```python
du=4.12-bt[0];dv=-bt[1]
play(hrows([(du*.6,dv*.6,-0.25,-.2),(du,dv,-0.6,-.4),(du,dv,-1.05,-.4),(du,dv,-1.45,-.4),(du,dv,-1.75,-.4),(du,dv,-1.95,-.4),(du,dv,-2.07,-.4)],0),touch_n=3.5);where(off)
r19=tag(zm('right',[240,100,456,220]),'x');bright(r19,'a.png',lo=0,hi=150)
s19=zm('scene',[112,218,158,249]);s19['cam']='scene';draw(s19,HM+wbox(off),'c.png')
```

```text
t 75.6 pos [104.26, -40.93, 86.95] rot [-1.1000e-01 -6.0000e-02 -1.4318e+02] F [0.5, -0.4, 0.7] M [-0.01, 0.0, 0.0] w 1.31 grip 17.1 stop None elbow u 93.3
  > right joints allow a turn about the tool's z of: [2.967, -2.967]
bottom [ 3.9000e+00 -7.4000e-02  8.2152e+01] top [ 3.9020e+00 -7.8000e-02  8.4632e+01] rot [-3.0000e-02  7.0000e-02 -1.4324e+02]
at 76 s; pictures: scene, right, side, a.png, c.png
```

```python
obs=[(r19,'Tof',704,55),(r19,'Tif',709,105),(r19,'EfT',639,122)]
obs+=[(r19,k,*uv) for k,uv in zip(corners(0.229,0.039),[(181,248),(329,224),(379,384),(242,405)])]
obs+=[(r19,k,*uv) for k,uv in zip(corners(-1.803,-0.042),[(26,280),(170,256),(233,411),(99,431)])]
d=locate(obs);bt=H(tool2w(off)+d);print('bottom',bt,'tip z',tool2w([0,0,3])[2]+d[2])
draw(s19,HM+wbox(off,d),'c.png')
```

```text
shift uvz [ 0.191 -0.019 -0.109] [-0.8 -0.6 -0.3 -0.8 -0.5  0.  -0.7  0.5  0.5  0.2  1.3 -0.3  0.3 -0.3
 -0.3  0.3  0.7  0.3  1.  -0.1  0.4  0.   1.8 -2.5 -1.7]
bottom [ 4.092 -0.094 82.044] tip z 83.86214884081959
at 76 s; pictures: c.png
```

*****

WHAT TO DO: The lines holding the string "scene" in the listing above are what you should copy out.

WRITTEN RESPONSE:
s19=zm('scene',[112,218,158,249]);s19['cam']='scene';draw(s19,HM+wbox(off),'c.png')
at 76 s; pictures: scene, right, side, a.png, c.png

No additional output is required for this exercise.